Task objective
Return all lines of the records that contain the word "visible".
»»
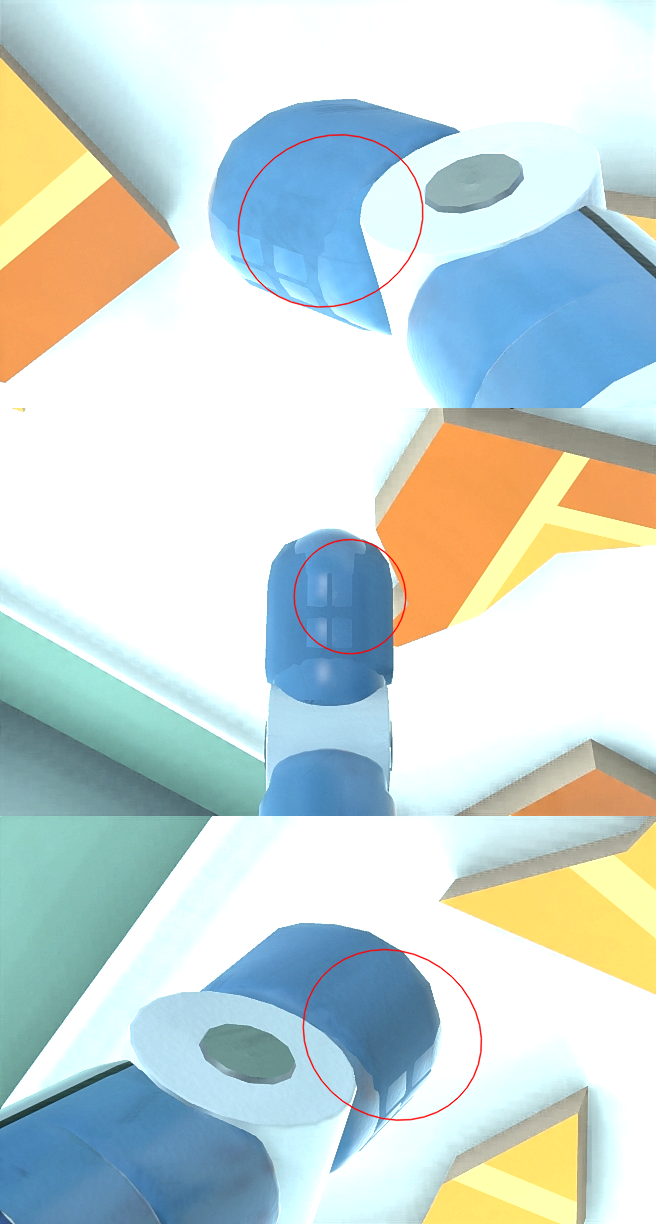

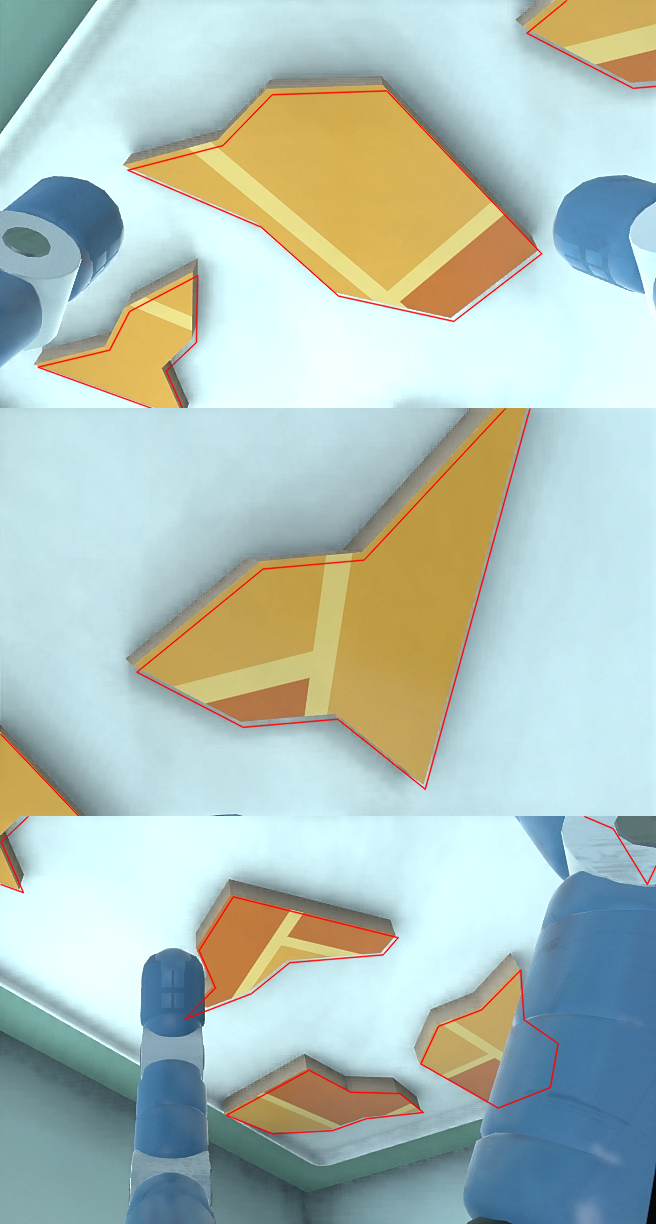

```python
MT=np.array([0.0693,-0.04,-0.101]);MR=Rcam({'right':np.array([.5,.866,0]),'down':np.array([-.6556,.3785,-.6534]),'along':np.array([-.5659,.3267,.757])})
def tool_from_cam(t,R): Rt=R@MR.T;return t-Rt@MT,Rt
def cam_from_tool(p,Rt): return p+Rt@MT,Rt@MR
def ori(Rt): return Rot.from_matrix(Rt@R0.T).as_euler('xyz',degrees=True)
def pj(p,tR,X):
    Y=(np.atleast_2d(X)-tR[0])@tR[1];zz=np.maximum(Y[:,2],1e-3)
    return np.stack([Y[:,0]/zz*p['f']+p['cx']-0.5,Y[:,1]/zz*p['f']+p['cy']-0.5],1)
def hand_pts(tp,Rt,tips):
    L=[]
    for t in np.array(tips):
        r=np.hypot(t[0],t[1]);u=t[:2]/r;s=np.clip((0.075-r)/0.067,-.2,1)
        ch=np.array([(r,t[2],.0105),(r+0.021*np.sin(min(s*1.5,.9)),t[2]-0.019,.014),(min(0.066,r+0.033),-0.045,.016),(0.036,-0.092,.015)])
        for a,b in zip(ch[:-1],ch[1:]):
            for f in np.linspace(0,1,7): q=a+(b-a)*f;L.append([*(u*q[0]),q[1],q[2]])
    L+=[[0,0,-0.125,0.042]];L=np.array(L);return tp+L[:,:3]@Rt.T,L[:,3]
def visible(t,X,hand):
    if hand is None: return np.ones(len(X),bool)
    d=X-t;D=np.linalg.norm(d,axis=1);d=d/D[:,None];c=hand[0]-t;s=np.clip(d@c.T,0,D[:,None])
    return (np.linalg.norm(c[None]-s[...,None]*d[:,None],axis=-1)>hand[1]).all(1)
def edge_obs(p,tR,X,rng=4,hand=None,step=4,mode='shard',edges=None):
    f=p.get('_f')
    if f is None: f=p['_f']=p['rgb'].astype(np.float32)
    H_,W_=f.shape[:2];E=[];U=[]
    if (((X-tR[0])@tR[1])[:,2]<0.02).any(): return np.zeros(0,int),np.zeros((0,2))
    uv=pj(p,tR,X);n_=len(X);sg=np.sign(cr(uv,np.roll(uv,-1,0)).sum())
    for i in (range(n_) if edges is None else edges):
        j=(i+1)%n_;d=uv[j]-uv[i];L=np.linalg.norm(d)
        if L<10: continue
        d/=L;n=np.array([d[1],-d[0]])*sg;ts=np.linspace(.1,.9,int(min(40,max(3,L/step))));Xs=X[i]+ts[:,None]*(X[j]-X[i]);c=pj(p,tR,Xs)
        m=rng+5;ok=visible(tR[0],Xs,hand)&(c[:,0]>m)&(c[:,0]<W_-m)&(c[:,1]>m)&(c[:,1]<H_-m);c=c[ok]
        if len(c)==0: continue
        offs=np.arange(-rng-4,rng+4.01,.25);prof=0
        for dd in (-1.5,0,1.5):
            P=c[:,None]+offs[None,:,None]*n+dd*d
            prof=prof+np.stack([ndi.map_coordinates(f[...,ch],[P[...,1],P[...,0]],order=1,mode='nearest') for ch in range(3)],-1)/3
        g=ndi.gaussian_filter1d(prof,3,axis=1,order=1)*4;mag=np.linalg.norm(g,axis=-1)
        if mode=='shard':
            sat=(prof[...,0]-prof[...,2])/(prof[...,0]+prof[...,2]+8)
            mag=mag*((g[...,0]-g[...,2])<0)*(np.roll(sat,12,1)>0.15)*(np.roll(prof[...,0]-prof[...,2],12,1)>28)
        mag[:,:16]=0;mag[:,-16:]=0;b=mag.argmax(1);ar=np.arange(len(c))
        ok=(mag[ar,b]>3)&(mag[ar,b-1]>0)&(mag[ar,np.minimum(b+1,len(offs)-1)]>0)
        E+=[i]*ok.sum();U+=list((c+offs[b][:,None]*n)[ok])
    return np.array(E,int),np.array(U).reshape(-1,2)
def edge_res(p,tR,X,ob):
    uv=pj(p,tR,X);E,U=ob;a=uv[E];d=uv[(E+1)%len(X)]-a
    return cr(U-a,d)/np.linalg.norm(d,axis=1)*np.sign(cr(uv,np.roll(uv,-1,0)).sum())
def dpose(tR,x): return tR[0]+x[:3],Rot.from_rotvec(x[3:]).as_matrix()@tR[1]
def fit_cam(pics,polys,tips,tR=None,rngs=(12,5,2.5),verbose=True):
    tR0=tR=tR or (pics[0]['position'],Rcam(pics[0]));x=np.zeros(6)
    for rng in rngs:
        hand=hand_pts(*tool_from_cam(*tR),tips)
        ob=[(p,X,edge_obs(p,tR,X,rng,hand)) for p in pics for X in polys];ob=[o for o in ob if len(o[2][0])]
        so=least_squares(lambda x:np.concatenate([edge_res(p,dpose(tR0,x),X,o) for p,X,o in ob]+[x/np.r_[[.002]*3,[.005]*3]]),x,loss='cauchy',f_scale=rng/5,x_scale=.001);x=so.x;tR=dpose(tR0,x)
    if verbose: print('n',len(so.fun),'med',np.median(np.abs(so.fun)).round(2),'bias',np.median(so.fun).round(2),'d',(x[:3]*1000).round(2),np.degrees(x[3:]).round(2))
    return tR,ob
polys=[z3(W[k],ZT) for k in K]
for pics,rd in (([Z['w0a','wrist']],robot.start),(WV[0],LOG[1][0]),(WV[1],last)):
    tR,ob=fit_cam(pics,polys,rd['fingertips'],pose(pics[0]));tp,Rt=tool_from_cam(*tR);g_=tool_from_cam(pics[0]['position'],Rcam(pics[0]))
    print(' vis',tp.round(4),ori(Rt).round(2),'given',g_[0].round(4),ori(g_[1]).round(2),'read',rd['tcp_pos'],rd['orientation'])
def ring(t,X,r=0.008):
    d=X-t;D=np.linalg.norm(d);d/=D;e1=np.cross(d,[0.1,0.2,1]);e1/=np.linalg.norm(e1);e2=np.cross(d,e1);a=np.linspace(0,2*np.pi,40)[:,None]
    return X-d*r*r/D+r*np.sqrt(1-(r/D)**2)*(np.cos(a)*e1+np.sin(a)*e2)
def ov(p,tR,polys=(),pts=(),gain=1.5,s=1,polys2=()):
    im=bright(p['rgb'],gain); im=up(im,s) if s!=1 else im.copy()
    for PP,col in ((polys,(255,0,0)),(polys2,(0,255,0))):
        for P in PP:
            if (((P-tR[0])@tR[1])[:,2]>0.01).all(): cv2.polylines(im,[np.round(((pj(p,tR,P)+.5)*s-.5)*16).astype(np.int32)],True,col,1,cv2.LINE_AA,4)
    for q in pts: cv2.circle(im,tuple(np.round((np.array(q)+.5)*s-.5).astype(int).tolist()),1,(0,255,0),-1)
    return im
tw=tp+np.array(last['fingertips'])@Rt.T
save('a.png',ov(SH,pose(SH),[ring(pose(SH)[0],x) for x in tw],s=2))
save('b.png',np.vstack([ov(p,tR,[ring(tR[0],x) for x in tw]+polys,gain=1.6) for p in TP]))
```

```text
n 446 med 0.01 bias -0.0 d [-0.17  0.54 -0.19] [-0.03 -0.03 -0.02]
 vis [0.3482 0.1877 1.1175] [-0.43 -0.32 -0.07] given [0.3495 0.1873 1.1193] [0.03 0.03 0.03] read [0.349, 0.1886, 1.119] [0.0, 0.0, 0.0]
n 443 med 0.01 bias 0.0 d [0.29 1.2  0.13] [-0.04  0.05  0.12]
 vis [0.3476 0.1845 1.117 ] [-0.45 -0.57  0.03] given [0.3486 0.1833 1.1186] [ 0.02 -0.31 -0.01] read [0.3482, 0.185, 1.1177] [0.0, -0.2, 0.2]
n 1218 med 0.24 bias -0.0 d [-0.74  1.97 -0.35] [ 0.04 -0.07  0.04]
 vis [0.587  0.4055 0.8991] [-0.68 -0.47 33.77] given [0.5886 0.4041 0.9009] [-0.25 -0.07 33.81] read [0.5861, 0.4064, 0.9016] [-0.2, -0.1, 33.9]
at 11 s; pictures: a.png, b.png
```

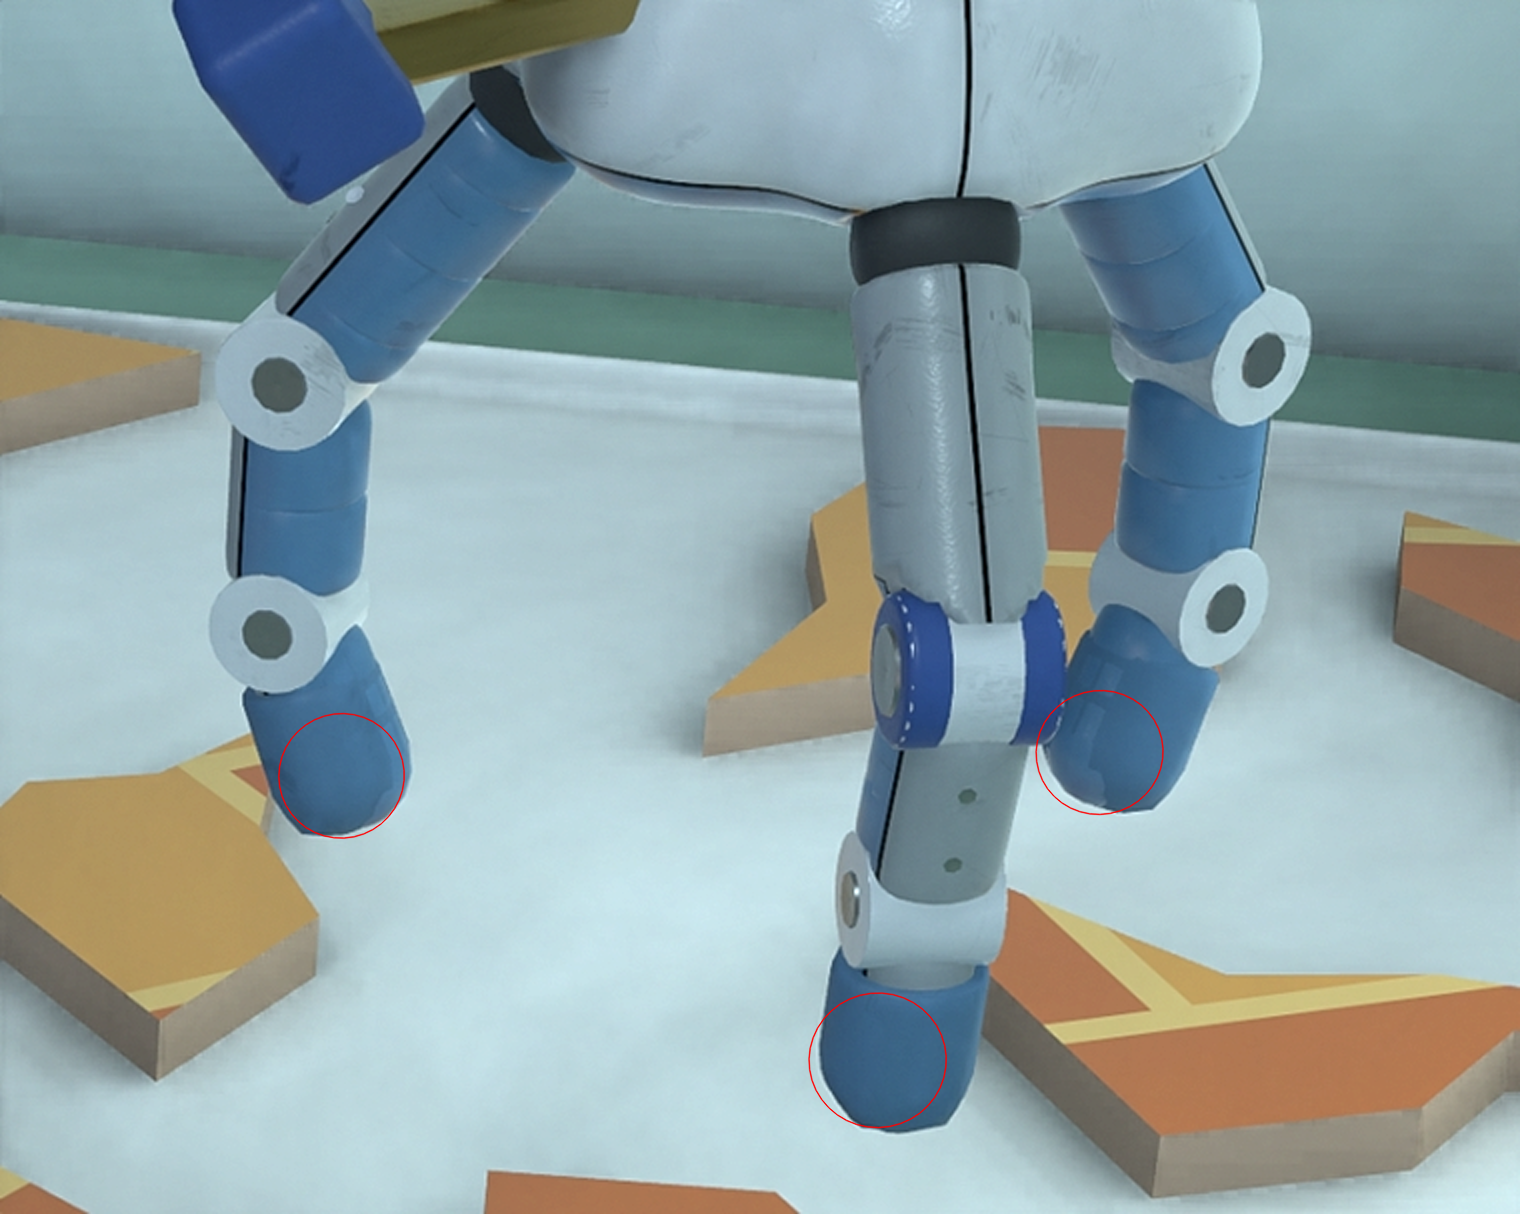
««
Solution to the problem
def visible(t,X,hand):
        m=rng+5;ok=visible(tR[0],Xs,hand)&(c[:,0]>m)&(c[:,0]<W_-m)&(c[:,1]>m)&(c[:,1]<H_-m);c=c[ok]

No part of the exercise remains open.